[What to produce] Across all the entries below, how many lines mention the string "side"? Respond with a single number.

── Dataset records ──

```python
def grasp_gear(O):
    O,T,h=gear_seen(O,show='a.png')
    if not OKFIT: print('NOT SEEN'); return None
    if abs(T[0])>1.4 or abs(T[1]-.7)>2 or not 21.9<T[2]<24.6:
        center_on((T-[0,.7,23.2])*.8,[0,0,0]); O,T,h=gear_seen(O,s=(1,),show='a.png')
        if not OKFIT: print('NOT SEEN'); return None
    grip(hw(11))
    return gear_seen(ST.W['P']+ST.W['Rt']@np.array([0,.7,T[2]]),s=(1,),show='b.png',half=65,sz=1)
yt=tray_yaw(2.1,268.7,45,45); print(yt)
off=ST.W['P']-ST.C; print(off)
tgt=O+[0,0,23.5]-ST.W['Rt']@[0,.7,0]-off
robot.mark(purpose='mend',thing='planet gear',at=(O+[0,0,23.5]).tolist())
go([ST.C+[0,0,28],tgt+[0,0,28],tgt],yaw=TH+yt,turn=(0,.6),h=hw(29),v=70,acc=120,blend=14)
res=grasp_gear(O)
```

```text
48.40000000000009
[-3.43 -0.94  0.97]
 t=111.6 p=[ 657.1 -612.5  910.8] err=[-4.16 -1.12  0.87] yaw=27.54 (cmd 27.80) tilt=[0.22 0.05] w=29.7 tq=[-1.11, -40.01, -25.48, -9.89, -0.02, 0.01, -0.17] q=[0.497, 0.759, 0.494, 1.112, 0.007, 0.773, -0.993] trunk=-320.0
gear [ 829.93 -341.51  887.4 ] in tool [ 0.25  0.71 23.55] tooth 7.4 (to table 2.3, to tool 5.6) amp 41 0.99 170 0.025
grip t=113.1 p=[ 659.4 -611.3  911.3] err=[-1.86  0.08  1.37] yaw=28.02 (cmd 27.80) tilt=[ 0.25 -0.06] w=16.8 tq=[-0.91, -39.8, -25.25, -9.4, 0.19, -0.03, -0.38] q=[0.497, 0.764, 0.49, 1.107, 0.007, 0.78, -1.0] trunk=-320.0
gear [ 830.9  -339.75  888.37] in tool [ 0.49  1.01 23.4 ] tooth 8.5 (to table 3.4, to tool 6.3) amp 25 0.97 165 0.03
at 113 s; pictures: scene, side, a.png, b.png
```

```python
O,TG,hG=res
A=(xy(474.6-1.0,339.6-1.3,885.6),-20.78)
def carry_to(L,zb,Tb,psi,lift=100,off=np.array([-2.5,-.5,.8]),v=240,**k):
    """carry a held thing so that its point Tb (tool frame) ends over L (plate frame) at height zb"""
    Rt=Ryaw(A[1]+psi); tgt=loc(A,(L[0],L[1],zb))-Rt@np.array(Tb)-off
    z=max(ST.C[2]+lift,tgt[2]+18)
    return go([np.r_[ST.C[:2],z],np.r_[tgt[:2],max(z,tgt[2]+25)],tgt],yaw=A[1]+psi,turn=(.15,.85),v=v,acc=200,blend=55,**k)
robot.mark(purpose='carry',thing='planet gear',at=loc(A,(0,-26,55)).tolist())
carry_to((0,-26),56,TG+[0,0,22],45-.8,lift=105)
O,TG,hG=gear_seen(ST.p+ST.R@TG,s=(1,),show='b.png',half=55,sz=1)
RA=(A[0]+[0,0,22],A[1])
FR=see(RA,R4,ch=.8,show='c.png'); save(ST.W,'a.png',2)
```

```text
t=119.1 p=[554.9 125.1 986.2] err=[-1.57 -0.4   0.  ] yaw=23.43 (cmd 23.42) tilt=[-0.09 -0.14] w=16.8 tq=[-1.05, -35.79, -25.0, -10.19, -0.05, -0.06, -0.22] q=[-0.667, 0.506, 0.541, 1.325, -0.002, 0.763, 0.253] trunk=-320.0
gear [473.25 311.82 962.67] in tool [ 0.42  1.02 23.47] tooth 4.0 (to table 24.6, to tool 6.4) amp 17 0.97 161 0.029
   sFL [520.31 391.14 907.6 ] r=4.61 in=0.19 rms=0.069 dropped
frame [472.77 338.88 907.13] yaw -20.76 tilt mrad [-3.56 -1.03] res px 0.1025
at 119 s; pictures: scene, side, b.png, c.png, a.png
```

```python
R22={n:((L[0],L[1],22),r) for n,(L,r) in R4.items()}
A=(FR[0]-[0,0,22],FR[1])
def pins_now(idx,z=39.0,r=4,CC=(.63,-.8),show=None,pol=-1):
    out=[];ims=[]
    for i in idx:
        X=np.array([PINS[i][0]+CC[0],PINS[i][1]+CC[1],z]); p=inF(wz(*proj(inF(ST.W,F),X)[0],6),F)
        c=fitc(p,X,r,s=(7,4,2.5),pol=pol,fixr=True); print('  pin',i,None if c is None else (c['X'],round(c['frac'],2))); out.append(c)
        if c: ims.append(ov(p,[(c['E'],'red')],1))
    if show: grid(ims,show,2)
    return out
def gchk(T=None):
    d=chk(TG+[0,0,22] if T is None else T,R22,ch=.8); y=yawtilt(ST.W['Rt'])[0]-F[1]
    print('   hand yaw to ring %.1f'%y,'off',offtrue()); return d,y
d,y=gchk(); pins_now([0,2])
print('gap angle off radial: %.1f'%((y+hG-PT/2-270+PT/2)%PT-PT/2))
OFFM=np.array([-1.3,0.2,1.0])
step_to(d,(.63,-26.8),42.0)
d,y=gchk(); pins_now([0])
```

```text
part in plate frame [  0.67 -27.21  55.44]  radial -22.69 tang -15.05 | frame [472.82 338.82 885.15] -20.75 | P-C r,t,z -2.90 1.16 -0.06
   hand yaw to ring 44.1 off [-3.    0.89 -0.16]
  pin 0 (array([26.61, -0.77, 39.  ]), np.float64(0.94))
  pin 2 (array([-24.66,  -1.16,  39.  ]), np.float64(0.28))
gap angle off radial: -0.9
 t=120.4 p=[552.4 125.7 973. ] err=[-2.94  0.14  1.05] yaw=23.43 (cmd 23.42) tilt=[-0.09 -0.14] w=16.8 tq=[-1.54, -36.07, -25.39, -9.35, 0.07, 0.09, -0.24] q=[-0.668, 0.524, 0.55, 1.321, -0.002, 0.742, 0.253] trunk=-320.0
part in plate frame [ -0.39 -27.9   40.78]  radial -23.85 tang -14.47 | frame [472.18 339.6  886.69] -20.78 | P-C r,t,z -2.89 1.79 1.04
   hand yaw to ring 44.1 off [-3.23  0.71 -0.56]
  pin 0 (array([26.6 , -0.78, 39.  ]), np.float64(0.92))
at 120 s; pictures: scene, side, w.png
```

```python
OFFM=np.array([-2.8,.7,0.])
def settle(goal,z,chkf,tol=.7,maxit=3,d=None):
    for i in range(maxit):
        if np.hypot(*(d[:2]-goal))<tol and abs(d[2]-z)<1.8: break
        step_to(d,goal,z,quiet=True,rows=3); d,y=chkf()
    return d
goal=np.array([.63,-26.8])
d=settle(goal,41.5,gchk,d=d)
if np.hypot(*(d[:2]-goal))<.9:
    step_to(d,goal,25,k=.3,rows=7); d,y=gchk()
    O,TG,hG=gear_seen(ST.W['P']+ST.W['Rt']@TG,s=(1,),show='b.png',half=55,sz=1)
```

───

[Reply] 3